Most Palestinians in Jordan received citizenship as descendants of refugees from the neighboring West Bank, which was under Jordanian control for two decades, until 1967 |
This has curtailed opportunities.
Alaa Abu Awad dropped out of school because there was no payoff for an education. As a tailor, he struggles to feed his family. Business has slowed because of rising prices and unemployment. He fears he'll spend his life in the camp.
Circumstances vary for displaced Palestinians like the Abu Massouds.
Fewer than 30 percent live in UN camps. Many are poor. Others became successful; Palestinians helped drive economies in Jordan and elsewhere in the Middle East.
In Lebanon, refugees cannot access public health or schools and are barred from most skilled professions.
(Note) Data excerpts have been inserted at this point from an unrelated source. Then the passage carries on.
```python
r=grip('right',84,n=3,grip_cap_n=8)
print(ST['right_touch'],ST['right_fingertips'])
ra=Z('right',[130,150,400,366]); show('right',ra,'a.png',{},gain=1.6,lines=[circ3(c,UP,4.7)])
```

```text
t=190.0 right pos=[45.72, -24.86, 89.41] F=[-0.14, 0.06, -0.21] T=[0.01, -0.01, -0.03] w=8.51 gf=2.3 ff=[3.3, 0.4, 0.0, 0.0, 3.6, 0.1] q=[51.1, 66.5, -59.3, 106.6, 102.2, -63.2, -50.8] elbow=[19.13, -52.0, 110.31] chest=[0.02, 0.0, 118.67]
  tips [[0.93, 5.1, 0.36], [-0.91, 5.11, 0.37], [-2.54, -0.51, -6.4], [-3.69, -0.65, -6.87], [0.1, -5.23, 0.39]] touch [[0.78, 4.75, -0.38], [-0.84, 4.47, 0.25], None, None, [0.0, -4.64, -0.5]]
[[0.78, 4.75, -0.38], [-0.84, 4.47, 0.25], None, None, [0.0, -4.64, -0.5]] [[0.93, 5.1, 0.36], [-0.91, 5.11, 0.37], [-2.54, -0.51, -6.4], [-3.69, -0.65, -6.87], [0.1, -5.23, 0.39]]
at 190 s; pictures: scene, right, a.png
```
In Palestinian-run areas of the West Bank and Gaza, descendants of refugees have the same rights as others. Pinned down by poverty, many remain in camps, which have been hotbeds of unrest against Israel and resentment against the Palestinian ruling elite.
Life in Jerash has changed the women.
Unlike Bassama's generation, the younger women wear face veils, signaling that a more fundamentalist version of Islam is taking root. The women say being covered head to toe also offers protection in the crowded camp.
Privacy is rare. In the Abu Massoud home, Bassama typically sits on a floor cushion, overseeing young female relatives as they cook and clean.
She accepts her refugee life as fate. She did her best to provide a home for their seven children, all now married.
Bassama has no hope of return and expects to be buried in the camp's rundown cemetery.